深渊再次平静,安雨轩又坐到深渊边缘,静如石雕,凝望着无尽的幽深。别人不知道他看什么,正如他自己也不知道自己在望着什么一样。也许是逝去的记忆?也许是为以后寂寞的日子默哀。
    只有孤独的久了,才会深刻认识到知己的难得,而失去他或者她会有多么的痛苦。
    开始的时候,他也并不认为自己能够在一个地方,能坐多久。时间一天一天,一个月又一个月,当这种静坐,成了习惯,成了一种虔诚的仪式之后,他便发现,只有在这个地方,这样坐着,内心才是平静的。

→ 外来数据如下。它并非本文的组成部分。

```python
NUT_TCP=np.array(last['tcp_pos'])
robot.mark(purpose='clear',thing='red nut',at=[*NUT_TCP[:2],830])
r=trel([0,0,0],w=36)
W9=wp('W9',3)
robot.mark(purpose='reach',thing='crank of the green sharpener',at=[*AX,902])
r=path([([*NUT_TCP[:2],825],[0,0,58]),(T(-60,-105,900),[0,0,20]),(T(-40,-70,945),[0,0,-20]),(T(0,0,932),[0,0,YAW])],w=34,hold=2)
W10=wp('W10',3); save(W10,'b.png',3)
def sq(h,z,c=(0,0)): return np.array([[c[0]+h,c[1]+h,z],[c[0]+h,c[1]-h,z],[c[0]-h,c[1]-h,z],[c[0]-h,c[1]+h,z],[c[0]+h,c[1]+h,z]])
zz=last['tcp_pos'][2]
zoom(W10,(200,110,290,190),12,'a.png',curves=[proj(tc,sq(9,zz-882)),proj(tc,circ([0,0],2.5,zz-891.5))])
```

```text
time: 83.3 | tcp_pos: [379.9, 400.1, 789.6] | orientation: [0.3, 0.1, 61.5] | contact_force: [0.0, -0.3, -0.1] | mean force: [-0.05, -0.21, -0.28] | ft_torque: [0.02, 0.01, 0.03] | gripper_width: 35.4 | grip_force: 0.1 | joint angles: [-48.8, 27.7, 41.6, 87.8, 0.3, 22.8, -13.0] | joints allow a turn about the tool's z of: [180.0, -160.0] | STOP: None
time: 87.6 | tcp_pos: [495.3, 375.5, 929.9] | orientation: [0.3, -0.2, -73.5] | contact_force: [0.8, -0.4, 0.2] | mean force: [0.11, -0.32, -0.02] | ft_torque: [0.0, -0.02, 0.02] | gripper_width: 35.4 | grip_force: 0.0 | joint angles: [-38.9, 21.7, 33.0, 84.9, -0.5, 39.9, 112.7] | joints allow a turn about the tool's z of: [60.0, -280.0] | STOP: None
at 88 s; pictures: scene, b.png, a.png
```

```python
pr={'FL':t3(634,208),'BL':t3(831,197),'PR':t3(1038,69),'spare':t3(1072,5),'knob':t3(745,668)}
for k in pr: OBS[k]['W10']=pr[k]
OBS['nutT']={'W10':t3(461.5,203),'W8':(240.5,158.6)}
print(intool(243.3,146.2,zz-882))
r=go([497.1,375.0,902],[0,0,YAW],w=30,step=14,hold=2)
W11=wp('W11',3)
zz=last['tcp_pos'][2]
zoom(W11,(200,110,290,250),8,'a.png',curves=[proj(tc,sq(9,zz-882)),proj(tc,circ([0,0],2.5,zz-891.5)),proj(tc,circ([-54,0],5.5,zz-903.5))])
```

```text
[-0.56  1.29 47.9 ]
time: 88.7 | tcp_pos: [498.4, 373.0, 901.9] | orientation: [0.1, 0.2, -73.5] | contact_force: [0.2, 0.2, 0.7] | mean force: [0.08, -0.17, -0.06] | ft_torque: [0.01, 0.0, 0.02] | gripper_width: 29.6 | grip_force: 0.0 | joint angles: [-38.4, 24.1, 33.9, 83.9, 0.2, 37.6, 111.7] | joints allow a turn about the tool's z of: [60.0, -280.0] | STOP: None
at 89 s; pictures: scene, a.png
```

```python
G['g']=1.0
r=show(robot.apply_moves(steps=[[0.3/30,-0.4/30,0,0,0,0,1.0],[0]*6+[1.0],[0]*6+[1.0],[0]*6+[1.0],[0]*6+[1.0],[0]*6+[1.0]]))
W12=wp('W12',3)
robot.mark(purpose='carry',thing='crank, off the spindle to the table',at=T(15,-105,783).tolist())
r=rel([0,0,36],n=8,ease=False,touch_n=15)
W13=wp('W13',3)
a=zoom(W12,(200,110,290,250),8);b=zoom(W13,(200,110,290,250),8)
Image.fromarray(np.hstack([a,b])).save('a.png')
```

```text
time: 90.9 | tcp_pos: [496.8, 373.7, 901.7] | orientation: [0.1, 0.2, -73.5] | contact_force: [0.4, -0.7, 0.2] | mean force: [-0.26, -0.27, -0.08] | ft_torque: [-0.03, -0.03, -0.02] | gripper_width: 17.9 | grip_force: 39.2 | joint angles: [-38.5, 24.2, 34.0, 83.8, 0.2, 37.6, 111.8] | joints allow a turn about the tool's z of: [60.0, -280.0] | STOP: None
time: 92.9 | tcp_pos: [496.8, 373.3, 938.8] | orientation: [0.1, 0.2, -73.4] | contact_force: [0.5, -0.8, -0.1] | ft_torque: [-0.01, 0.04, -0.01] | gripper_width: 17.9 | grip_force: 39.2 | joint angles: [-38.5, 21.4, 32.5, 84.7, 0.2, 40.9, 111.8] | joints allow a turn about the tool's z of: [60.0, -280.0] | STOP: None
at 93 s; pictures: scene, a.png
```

    安雨轩动了,右手慢慢举起江湖枪,左手横握小江湖剑,一双无神的双眼,嵌在憔悴的脸庞上,无神且呆滞。他心里突然萌生出强烈的念头:将这一对来之不易,所耗颇多的武器,丢进眼前的深邃中。这种举动很歇斯底里,也很没有道理,但是他就想这么做。
    “呜呜”?鬼见愁在空中来回溜达着。如今北擎邑残存的卫士以及新来的卫士,都接受了它的存在;也都知道了它便是2997号关口,唐玄的“宠物”。
    当然,更有知名度的是穿云箭,毕竟它曾经在古宫禁院大闹过一场,更是将独角狼王一翅膀拍飞且不敢再次出现。在新加入北擎邑的雾城卫心中,威名赫赫。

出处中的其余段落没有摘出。